Soms groeien ze op dierlijke resten zoals veren, haren, hoeven en nagels.



Commensalisme

Bij commensalisme heeft één van de twee soorten voordeel van de relatie, de andere soort geen voordeel, maar ook geen nadeel. 

Voorbeelden
Koereigers eten in gezelschap van vee.
Zo profiteren ze van de insecten die rondom de dieren vliegen.

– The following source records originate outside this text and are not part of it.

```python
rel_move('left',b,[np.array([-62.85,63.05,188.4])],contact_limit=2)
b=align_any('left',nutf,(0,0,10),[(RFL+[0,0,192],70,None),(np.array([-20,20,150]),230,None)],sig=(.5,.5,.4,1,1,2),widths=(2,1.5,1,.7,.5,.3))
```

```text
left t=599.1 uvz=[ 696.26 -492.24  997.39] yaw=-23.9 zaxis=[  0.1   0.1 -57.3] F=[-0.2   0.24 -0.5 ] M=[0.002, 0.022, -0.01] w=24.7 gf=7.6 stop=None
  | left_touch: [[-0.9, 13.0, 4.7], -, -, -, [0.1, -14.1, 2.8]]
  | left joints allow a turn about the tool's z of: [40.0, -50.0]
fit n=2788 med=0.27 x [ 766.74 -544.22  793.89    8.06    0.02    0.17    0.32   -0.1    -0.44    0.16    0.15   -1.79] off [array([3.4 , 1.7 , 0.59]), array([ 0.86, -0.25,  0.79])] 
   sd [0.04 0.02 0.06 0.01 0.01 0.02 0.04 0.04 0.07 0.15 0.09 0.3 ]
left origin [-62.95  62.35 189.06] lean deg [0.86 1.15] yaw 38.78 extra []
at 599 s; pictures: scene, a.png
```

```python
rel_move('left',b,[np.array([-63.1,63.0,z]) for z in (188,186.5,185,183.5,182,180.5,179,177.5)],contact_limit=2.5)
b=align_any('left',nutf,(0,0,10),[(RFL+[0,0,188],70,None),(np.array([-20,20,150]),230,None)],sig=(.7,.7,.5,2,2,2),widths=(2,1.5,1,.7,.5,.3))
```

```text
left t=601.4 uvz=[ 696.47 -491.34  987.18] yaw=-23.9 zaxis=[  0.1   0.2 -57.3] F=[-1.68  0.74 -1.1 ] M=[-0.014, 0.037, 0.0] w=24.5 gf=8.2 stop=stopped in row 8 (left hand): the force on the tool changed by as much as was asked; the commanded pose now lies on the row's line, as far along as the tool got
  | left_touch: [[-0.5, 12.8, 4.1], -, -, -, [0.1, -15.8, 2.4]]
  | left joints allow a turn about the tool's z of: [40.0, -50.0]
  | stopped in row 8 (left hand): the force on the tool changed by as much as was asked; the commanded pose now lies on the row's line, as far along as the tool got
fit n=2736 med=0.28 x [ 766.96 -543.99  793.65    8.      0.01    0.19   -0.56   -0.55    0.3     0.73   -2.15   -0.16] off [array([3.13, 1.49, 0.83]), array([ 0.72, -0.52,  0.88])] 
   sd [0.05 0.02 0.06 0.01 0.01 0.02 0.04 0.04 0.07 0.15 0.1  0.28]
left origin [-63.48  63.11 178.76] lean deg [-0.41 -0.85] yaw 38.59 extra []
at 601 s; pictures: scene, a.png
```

Epifyten zijn planten die op bomen groeien.
Ze krijgen daardoor meer licht, maar ze zijn niet schadelijk voor de boom.

 


Mutualisme

Als beide organismen voordeel van hun onderlinge relatie hebben, spreek je van mutualisme

Voorbeelden
De relatie tussen de mens en huidbacteriën. De meeste bacteriën op de huid zijn onschadelijk en zelfs gezond. Je noemt ze ook wel huidflora. Ze beschermen je tegen schadelijke bacteriën. 
Bijen verspreiden stuifmeel en krijgen er nectar voor terug.
Een mycorrhiza is een samenlevingsvorm van schimmel en wortel. De schimmel helpt bij het opnemen van water en mineralen. De plant levert glucose aan de schimmel. 
Kwallen en koralen hebben vaak algen in zich. De algen zorgen voor de glucose en de zuurstof voor de dieren. De kwallen en koralen bieden een woonplaats en leveren koolstofdioxide voor de fotosynthese.
Zuigvissen eten de restjes van haaienvoedsel. 
De haai heeft er geen last van. 
Een anemoonvis zoekt bescherming tussen de tentakels van een zeeanemoon. Roofvissen raken verlamd door de tentakels met netelcellen, maar de anemoonvis is daartegen beschermd door een slijmlaag. De vis voedt zich met parasieten die de anemoon bedreigen, voedselresten van de anemoon en kreeftjes. Daarnaast beschermt de vis de anemoon ook tegen zijn vijanden door ze te verjagen als ze te dichtbij komen.